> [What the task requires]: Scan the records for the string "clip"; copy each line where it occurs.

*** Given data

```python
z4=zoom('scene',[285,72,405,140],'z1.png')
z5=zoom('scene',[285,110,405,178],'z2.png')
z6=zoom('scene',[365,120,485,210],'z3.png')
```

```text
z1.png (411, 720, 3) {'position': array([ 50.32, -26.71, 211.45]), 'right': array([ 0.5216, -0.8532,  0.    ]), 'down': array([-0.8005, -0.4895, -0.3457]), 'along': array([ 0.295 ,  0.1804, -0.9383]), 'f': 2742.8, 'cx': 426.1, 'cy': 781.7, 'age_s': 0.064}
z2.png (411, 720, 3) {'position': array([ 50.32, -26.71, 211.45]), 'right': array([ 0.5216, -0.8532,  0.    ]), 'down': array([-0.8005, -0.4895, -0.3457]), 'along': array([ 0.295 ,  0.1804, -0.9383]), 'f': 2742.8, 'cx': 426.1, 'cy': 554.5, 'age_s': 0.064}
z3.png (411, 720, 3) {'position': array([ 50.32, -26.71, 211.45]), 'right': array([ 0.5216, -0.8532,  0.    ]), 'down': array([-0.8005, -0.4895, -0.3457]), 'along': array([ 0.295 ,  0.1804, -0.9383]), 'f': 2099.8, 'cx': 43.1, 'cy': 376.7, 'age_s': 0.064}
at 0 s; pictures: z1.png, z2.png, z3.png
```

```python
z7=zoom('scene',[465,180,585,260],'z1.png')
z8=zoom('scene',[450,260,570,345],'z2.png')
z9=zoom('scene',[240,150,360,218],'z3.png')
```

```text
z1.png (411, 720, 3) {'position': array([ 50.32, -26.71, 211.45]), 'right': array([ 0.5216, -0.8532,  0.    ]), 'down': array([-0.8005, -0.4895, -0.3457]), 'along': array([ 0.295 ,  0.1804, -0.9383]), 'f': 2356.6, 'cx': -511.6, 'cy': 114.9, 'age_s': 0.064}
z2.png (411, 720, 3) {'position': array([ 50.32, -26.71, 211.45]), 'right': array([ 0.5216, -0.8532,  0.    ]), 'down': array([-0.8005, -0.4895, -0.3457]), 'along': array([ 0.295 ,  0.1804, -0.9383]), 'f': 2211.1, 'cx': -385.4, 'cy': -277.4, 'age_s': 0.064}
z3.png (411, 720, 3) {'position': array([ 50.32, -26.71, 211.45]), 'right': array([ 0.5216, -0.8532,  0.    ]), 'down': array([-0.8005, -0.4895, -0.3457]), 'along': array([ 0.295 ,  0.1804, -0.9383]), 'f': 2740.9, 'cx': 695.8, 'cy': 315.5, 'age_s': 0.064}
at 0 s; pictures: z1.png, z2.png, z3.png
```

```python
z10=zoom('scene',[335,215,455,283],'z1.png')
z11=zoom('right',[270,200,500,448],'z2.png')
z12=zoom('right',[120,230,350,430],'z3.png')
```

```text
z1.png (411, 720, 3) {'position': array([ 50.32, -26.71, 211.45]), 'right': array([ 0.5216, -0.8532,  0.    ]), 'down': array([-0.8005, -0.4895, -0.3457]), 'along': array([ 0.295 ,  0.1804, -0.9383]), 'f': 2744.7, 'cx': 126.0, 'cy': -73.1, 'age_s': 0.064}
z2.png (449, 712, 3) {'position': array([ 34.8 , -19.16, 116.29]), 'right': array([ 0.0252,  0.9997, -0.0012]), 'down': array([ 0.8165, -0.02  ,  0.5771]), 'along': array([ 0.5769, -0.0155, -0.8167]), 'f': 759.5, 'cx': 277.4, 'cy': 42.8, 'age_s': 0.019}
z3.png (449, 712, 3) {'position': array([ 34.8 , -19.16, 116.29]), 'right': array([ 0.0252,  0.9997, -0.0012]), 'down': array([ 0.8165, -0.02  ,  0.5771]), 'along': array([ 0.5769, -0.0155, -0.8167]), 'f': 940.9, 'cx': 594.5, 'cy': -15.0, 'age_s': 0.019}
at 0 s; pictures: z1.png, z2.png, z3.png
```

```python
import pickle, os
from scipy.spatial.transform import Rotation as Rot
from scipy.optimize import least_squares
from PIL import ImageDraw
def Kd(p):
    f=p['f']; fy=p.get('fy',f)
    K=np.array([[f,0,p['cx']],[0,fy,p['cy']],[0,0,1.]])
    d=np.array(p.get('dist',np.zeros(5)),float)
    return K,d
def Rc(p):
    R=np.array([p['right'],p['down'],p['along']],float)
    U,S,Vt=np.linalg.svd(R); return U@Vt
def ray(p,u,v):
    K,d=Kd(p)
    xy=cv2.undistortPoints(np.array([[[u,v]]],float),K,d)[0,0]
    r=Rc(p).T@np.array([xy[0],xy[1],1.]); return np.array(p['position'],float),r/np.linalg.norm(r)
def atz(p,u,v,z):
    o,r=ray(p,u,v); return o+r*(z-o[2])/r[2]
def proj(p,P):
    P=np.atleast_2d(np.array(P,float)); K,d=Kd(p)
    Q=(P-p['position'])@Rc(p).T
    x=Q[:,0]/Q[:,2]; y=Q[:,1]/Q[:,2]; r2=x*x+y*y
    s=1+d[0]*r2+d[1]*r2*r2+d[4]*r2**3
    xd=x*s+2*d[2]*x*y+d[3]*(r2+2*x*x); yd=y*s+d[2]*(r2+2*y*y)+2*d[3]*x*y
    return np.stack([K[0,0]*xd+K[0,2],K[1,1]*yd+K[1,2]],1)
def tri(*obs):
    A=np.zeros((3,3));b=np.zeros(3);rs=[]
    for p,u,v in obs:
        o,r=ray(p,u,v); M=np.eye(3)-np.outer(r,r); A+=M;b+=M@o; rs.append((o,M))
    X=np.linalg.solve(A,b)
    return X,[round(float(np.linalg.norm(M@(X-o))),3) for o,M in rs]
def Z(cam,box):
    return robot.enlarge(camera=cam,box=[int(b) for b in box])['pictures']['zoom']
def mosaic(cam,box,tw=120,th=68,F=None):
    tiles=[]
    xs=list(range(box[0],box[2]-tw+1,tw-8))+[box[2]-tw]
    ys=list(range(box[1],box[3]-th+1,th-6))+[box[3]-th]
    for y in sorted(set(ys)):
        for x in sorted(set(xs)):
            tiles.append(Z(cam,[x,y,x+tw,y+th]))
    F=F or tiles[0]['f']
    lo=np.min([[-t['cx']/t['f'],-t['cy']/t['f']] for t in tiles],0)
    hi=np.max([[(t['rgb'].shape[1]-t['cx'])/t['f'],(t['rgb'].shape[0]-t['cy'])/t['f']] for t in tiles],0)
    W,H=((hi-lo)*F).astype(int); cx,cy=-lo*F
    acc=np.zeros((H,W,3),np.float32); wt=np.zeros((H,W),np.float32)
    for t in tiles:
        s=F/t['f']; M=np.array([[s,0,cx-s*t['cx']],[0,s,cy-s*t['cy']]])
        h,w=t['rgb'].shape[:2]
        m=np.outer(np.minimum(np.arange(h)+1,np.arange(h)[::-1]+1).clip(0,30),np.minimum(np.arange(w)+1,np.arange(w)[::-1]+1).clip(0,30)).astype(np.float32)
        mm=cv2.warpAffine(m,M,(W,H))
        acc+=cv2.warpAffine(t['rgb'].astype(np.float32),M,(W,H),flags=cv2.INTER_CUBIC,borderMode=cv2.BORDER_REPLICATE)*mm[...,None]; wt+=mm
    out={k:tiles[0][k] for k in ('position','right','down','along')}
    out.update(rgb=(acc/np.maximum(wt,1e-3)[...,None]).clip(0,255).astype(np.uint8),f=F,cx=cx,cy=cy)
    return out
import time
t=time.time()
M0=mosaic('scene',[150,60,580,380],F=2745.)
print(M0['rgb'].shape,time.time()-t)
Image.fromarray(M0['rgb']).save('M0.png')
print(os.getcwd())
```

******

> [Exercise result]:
        m=np.outer(np.minimum(np.arange(h)+1,np.arange(h)[::-1]+1).clip(0,30),np.minimum(np.arange(w)+1,np.arange(w)[::-1]+1).clip(0,30)).astype(np.float32)
    out.update(rgb=(acc/np.maximum(wt,1e-3)[...,None]).clip(0,255).astype(np.uint8),f=F,cx=cx,cy=cy)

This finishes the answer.